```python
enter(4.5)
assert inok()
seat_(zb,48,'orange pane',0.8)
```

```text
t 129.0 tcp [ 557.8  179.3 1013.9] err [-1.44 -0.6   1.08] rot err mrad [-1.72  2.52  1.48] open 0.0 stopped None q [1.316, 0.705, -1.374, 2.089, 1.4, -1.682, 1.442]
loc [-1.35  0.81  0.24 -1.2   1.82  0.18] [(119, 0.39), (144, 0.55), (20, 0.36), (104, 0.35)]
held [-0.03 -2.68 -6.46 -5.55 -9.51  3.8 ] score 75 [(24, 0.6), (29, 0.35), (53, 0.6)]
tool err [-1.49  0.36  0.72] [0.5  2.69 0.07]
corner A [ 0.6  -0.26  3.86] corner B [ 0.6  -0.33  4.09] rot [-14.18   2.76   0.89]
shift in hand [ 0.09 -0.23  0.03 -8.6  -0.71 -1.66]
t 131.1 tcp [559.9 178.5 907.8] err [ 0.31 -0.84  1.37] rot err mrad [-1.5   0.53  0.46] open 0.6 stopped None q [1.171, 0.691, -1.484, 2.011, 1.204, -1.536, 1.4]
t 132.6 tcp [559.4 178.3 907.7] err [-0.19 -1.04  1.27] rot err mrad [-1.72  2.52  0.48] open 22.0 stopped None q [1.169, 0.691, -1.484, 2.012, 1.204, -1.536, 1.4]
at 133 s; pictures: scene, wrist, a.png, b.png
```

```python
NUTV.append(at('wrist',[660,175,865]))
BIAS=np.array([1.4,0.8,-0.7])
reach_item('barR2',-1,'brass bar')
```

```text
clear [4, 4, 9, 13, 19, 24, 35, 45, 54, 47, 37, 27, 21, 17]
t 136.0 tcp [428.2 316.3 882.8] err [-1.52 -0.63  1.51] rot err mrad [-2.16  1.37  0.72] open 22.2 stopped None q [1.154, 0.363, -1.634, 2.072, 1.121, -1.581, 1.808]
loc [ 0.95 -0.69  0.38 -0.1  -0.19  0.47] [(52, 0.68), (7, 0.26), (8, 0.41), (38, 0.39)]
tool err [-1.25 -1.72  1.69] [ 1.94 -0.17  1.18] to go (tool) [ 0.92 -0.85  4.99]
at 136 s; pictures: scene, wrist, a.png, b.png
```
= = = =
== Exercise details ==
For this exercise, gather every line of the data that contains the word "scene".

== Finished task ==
at 133 s; pictures: scene, wrist, a.png, b.png
at 136 s; pictures: scene, wrist, a.png, b.png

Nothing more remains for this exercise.